Il crescente interesse degli ultimi decenni nei confronti delle tematiche ambientali è stato il terreno fertile indispensabile per la nascita della metodologia della Life Cycle Analysis. Verso la fine degli anni ’60, inizio anni ’70, ci si iniziava a rendere conto che per molti prodotti una porzione preminente degli impatti ambientali era dovuta non tanto alla fase di utilizzo del prodotto, ma alla sua produzione, trasporto o fine vita. Gradualmente, l’importanza di indagare questi aspetti assunse sempre più rilevanza. Questo approccio assolutamente innovativo e in contrapposizione con i metodi tradizionali di valutazione aprì una breccia nel sistema, e nacquero rapidamente numerose iniziative orientate al ciclo di vita, con lo scopo ultimo di dare un contributo alla riduzione degli impatti ambientali di una produzione tramite una conoscenza più approfondita dei suoi processi.
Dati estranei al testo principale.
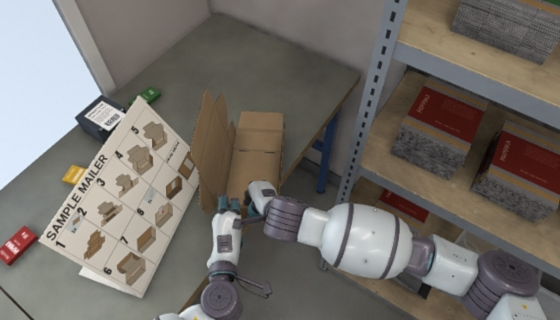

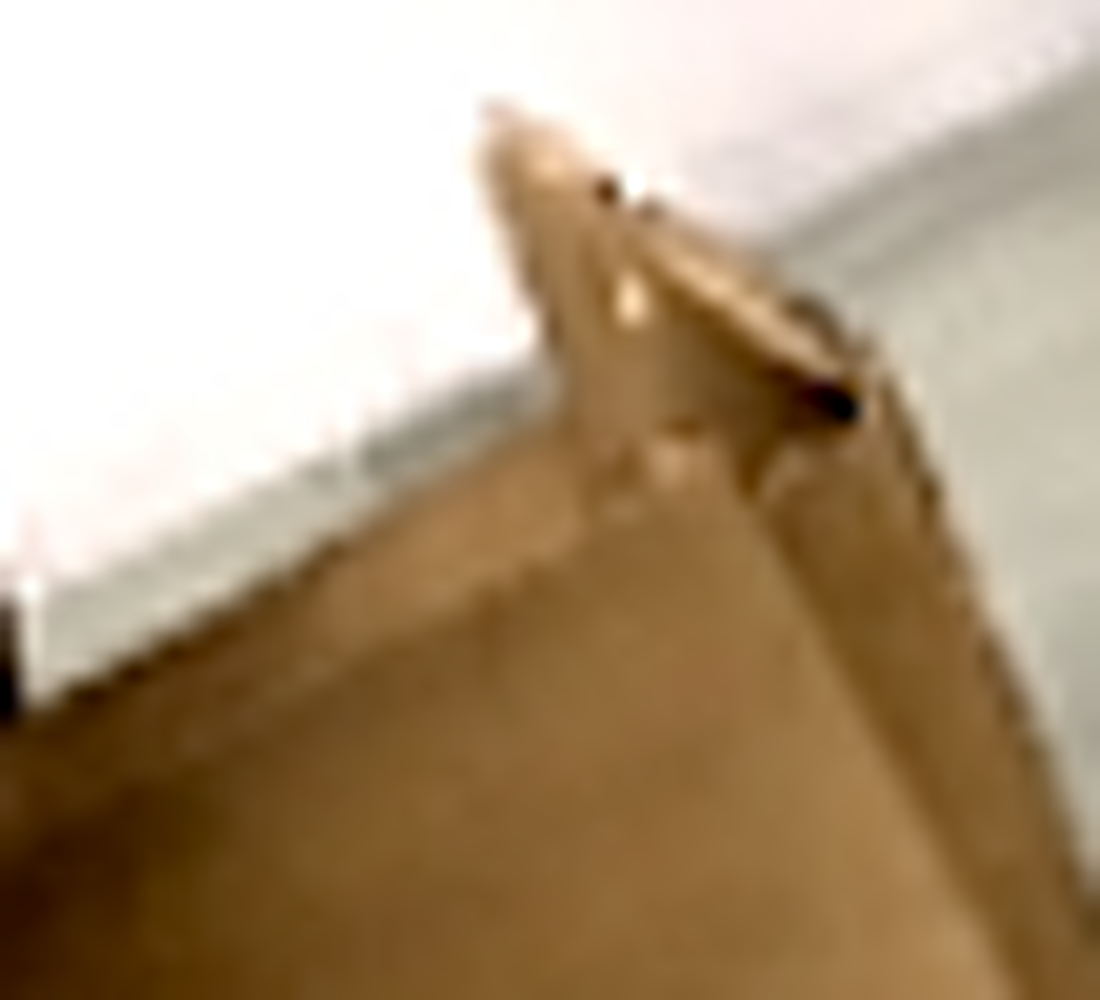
Il Life Cycle Assessment (in italiano “Valutazione del Ciclo di Vita”) si è affermato come uno degli strumenti fondamentali. Esso è un metodo oggettivo di valutazione e quantificazione dei carichi energetici ed ambientali e degli impatti potenziali associati ad un prodotto, processo o attività lungo l’intero ciclo di vita (“dalla culla alla tomba”). Grazie all‘impulso derivante dalle politiche europee su ambiente, energia, risorse e rifiuti, a cui si sono affiancate anche numerose iniziative private, l‘LCA e l‘approccio di ciclo di vita stanno diventando sempre più strumenti necessari per la definizione di politiche pubbliche e per la competitività delle imprese.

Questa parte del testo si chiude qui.